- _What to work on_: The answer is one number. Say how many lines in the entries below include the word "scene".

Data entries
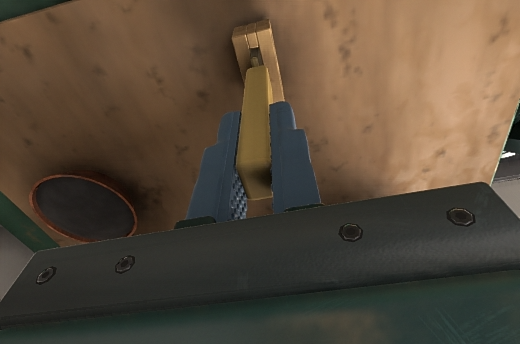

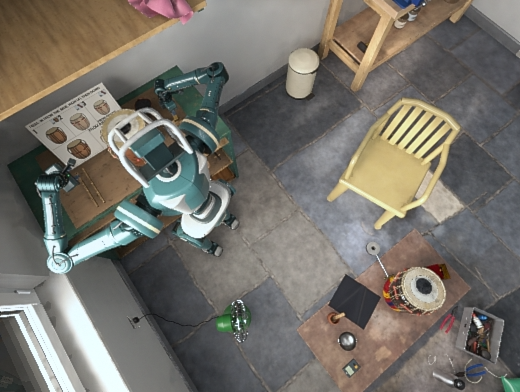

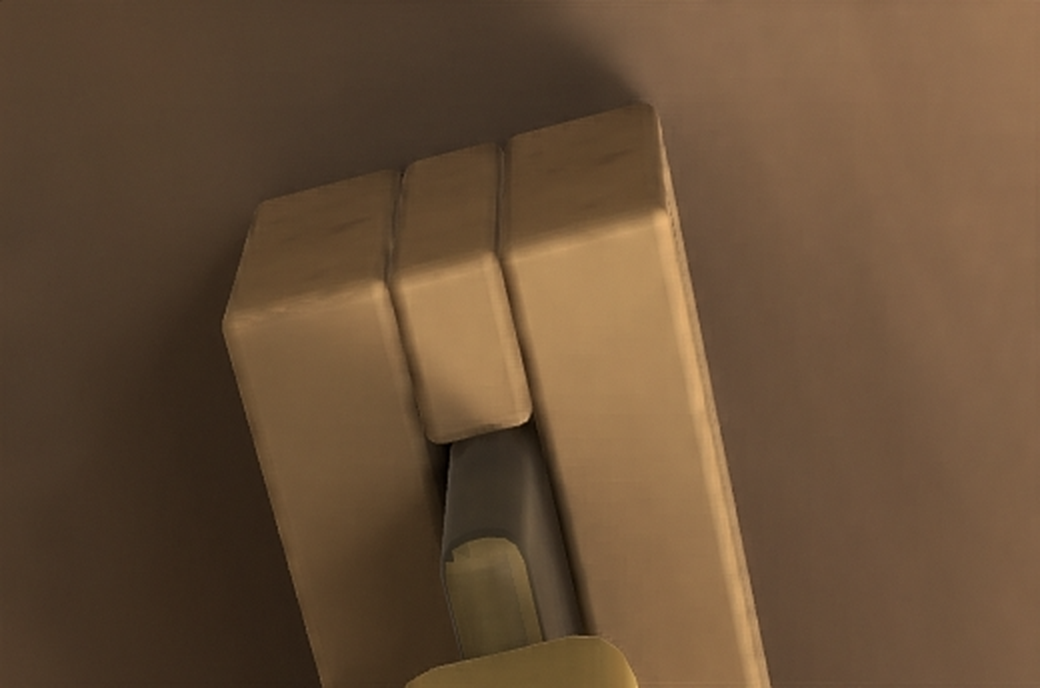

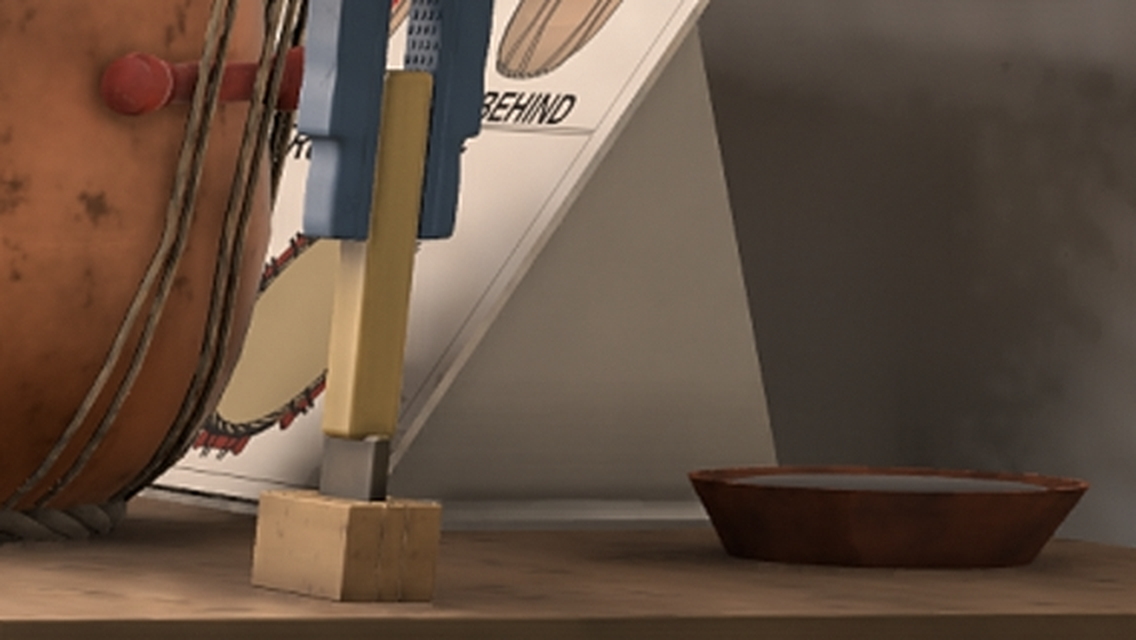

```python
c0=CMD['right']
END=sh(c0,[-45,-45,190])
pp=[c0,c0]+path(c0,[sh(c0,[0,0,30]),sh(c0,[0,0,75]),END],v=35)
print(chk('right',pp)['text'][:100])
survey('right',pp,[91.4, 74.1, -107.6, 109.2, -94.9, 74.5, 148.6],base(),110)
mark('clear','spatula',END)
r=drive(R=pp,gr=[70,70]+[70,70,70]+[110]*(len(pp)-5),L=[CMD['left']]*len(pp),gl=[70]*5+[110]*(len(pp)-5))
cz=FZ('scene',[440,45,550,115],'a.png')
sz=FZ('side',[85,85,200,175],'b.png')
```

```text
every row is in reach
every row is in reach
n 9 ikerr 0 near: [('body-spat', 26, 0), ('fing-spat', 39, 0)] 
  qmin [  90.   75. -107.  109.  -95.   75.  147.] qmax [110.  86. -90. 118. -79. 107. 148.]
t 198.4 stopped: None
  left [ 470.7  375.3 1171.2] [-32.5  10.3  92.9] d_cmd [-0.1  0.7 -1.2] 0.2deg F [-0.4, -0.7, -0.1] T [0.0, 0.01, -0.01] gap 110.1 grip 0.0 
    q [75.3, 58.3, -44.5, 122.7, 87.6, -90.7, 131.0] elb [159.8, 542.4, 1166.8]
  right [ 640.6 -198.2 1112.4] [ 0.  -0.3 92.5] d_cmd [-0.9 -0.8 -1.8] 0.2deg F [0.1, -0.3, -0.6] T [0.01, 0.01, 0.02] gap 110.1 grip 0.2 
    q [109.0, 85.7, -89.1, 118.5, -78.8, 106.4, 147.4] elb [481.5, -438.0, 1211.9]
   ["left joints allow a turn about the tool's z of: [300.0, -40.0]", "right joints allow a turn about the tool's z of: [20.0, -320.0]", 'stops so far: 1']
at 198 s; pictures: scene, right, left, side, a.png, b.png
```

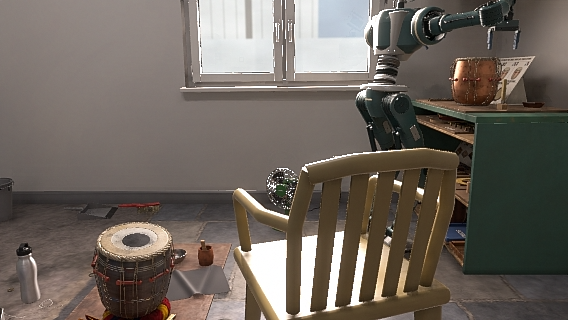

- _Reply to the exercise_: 2